Букет был большой, и они даже не стали проверять – четное ли в нем число цветков.

Главная дорожка, давно расчищенная, уже обсохла, но на узких тропках между участками еще лежал мокрый снег, и под ним хлюпала вода.
Они разгребли остатки снега вокруг могилы. Очистили цветник и табличку, положили цветы.
Скамейка была уже сухая, и они сели, молча глядя на могилу.
– Ой, смотрите! – Оля показала на одну из соседних могил. Там из-под снега проклюнулся сиреневый крокус. – Надо будет тоже посадить.
– Посадим. И надо будет летом памятник поставить.
– Я думала… Я смотрела – они очень дорогие.
– Во-первых, нужна простая строгая плита, ничего вычурного не надо. Это не так дорого. Во-вторых, позволь мне в этом участвовать. У меня никого, кроме твоей мамы, не было. Что мы не были женаты… ну, так уж получилось.
– Я знаю. Мне мама говорила… Она не хотела, чтобы у меня был отчим.
– Да.
– Если честно, я и вправду иногда ревновала маму к Вам, не хотела, чтобы Вы приходили… А сейчас… сейчас я рада, что Вы есть. Правда. С Вами – как будто немного мамы…
– Спасибо, Оленька!.. Даже ничего и сказать не могу.
Они посидели молча, глядя на могилу.
Наконец, встали, поклонились и двинулись к выходу.
Мокрый снег местами уже превратился в жидкую кашу.
– Хорошо, что сапоги надели.
– Да.
На центральной дорожке было оживленно.
Перед ними шел мужчина с девочкой лет пяти. Та с любопытством разглядывала памятники, мимо которых они проходили.
– Пап, а это что? – Мужчина, наклонившись, тихо ей объяснял.
– Пап, а это?..
Владимир Иванович заметил, что Оля прислушивается к их разговору.
Она обернулась к нему:
– Я никогда никого не называла папой…
– В этом мы с тобой похожи – меня тоже никогда никто не называл папой.
– А Вы не были женаты?... Ой! Простите! Опять я …
– Да, нет, Оля, – естественный вопрос. Не был. Кроме твоей мамы, у меня никого не было.
Они молча дошли до ворот кладбища.
Вдруг Оля спохватилась:
– Владимир Иванович! Как же я?!... Я же с самого начала хотела позвать Вас к нам. И забыла. А сейчас шла в полной уверенности, что уже позвала Вас. И вдруг не смогла вспомнить, что Вы мне ответили.
– Будем считать, что ты уже позвала и что я, конечно, согласился.
– Спасибо!
– Это тебе спасибо – за приглашение. Если совсем честно, то я думал, что ты пригласишь, и даже запасся вином.

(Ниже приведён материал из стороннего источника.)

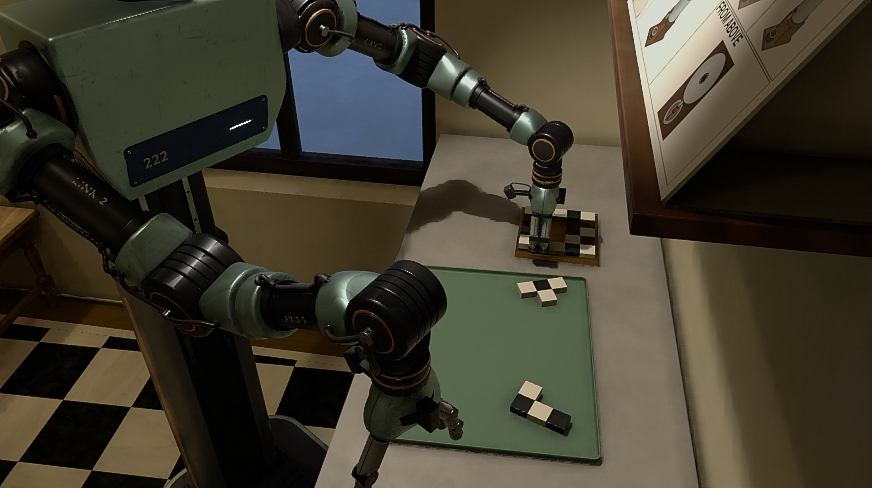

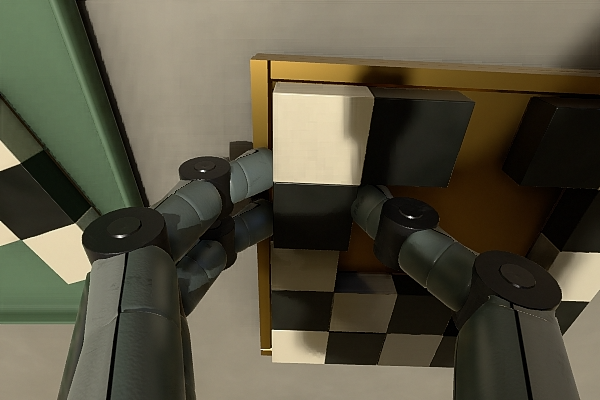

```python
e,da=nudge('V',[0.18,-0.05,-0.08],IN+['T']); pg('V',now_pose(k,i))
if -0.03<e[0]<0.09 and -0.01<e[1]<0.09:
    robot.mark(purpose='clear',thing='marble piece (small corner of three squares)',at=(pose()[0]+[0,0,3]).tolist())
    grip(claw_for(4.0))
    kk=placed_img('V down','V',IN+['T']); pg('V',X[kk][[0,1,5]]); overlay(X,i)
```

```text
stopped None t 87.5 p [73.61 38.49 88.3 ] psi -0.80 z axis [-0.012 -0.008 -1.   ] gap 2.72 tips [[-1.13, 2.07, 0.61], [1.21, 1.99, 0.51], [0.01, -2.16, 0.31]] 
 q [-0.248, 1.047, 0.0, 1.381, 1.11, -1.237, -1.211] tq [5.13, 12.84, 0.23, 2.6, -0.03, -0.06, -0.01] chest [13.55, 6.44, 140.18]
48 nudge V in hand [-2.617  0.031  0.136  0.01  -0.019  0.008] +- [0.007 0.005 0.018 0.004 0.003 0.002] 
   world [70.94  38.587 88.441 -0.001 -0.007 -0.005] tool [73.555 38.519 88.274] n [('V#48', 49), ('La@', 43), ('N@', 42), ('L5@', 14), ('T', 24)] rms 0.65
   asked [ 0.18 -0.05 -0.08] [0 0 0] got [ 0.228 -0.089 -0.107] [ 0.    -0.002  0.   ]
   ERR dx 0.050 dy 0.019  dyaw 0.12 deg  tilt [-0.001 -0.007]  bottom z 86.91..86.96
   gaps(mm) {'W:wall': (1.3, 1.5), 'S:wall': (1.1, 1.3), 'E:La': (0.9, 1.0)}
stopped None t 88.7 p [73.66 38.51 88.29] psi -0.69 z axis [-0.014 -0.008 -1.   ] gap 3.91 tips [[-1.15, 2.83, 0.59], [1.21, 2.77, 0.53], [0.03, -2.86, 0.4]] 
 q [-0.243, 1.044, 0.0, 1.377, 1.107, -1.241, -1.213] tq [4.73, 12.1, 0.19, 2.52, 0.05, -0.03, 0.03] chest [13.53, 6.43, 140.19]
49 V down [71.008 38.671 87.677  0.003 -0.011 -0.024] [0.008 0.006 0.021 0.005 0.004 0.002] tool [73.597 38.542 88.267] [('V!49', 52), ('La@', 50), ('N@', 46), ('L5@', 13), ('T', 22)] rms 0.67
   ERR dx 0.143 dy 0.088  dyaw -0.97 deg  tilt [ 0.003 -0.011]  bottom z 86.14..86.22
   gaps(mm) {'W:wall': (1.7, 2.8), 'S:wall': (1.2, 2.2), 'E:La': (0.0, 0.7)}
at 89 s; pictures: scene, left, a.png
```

На этот раз было видно, что Оля заранее приготовилась к приему гостя. Приборы (конечно, три) уже стояли на столе. Владимир Иванович достал из сумки бутылку французского вина. Пока он мыл руки, на столе появился салат и разные нарезки.
На этот раз они не чокались. Посмотрели друг на друга, на Наташину рюмку и молча выпили.
Застолье так и прошло почти в полном молчании. Но молчание не было тяжелым. Оно, скорее, было торжественным.

В прихожей, когда Владимир Иванович уже одевался, Оля сказала нерешительно:
– А если бы Вы стали моим отчимом, ведь я могла бы называть Вас папой?
– Возможно. Если бы захотела. Но я сомневаюсь – ты же не хотела, чтобы я приходил.
– Это – тогда… А сейчас… Можно иногда я буду называть Вас папой?... А?... Мне так нравится выговаривать это слово… па-па… Это смешно, да? Почти тридцатилетняя дура…
– Иногда – папой, а иногда – Владимиром Ивановичем?… А если – папа, то тогда уж на «ты»… Смотри… Я не против.
– Про «ты» я не подумала…
– Ну, подумай. – Владимир Иванович улыбнулся. – Я согласен на любой вариант.
Оля задумчиво протянула ему руку. Они попрощались, и он ушел.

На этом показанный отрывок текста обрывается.